The bigger problem is that the yes or no nature of those transactions puts a pretty strict upper limit on the amount of money that it’s possible for that musician to make in a year, even though the demand for their services is high and their diary is always pretty full.

The amount of that upper limit is a bit tricky to establish, but it seems to sit somewhere between about 30 and 40 thousand dollars a year, as far as I can tell, just from doing the sort of freelance gigs that you see on this channel.

That’s maybe just enough to live on if you’re not too fussy, but it’s not really a just reward for those players who worked hard to make themselves so commercially valuable that everyone wants them for every gig. If they were as good at cooking food as they are at playing music, then they could quite literally name their price.

I think there’s a case to be made for freelance players to negotiate their own prices with bandleaders, if they want to.

That would suit me as a bandleader, and potentially as a freelancer sometimes. At the moment it’s totally taboo for a freelancer to say “Look, I’d like to do the gig, but I’d need $x more than you’re offering.” That’s thought of as being greedy or ungrateful. And, it’s also not done for a bandleader, by the way, to contact a freelancer and say “Oh, here’s the gig, what’s your fee?”

I think there are one or two freelancers around who do negotiate to some extent, but it’s pretty rare, and I think it often makes people uncomfortable.
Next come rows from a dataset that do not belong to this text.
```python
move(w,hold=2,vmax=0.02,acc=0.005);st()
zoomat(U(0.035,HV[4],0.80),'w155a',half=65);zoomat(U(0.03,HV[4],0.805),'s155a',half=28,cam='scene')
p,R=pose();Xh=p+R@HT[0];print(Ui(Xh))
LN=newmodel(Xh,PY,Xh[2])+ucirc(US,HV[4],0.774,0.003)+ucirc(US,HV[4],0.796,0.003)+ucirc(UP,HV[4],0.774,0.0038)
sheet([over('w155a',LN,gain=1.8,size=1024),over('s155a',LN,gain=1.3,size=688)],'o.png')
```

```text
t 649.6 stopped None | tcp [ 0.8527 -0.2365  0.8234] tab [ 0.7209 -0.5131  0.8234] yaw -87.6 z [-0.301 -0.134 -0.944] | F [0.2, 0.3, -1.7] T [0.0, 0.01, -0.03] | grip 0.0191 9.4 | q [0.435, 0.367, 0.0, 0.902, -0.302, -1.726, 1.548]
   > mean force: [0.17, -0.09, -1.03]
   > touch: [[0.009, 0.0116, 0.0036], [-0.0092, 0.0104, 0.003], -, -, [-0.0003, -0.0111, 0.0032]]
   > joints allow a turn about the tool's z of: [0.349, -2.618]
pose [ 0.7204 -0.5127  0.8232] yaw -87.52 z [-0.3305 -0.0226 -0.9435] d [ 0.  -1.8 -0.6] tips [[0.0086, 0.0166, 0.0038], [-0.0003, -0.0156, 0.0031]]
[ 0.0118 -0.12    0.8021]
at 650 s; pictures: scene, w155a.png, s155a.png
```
If you’re driving somewhere and you can’t find a park for your car, then that means the parking is too cheap. If you consistently can’t book the right musician for the job because they’re already booked, then it means that the musician is too cheap.

I think if that musician could respond by raising their prices, without bandleaders freaking out about it, then that musician could lower the opportunity cost that they’re taking on for that gig, and perhaps make something like an average wage, when you add together all those decisions.
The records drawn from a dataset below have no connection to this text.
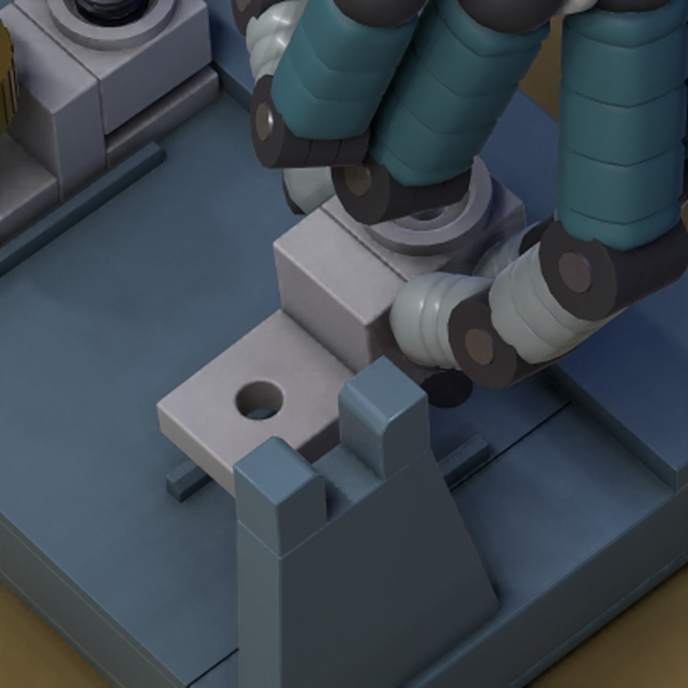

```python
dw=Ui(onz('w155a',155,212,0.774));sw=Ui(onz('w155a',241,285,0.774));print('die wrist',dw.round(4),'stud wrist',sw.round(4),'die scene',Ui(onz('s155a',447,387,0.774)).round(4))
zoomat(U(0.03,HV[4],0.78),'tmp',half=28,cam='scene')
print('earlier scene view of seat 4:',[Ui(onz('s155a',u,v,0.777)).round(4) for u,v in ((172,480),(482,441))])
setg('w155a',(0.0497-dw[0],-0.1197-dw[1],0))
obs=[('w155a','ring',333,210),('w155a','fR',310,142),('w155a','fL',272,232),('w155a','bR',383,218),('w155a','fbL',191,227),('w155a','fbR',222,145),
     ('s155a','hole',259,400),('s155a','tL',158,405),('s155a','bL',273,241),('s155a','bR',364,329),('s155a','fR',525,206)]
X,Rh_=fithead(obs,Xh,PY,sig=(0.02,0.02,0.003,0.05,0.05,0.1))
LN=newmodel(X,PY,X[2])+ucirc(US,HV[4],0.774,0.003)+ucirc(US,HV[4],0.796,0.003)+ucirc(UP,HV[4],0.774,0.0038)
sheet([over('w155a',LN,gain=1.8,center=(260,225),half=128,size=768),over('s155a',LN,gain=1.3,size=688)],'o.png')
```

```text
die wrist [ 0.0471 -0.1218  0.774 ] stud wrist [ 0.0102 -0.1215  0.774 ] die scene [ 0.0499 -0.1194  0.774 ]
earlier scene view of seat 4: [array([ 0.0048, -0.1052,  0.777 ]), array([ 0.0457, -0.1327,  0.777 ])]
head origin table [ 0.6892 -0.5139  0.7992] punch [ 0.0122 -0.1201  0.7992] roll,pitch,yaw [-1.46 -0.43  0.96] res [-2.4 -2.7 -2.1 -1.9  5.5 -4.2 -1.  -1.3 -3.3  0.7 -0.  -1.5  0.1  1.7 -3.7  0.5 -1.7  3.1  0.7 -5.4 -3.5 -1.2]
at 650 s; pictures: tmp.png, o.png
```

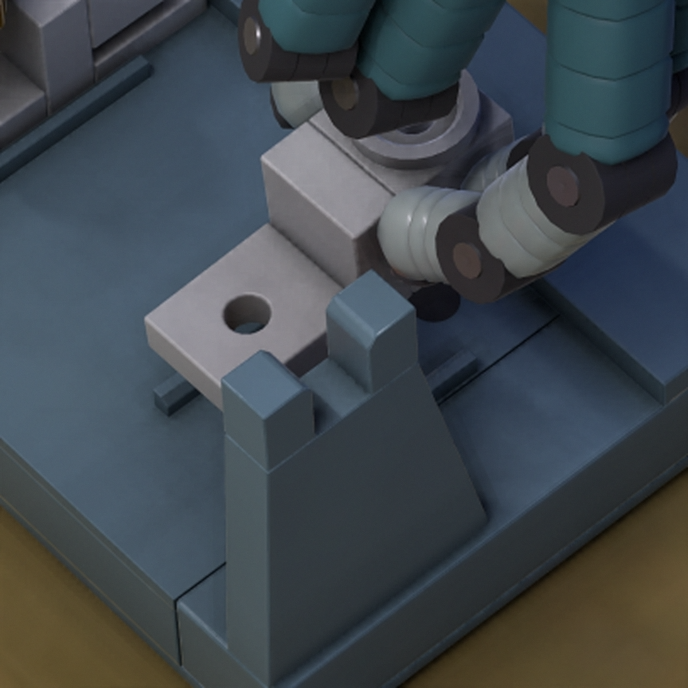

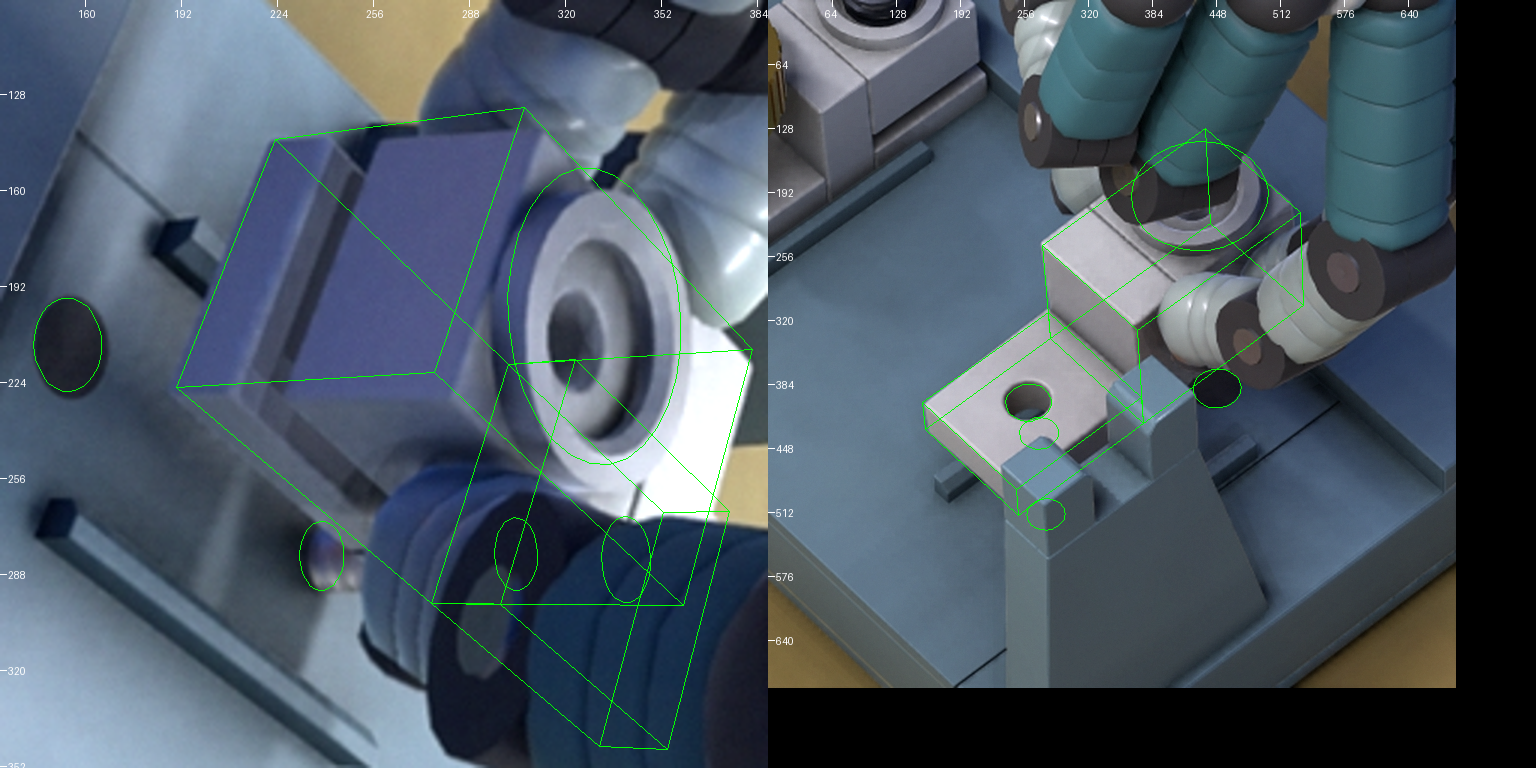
Then the bandleader is able to book her more often and improve the quality of the sound sufficiently to justify the extra cost, and perhaps other musicians might look at the money she’s making and maybe consider whether it’s worth spending some of their practice time trying to sound a bit more like her.

Sam and Gianni and I played at this really fun wedding at The Prince in St Kilda a couple of weeks ago for Rebecca and Luke, and this is the music you’ve been listening to. While we were there, in a break, I took the opportunity to run the idea past those guys of setting their own prices, and look, fair to say, didn’t go down massively well.

Now if I came to you and I said “I’ve got this gig, what would you charge to do it, instead,” would that be a good thing for you, or a bad thing for you?

No, I’d rather just be told “This is what it’s paying?”

Okay, what about you Sam?

Yeah, exactly, I hate being asked “What do you charge?” I hate being asked that. If it’s too low, you can say no, if it’s too high, good.

Who’s coming with me besides Flipper, here?

I think it’s worth thinking about, and just to put my money where my mouth is, if any of the freelancers I work with would prefer to set their own fee, if you’re watching, then let me know and I’m happy to make that switch. As a freelancer, I’m not really in a position where I need to be setting my own fees just at the moment, but look, if there’s any bandleaders wanted to try it as an experiment, that would be cool too.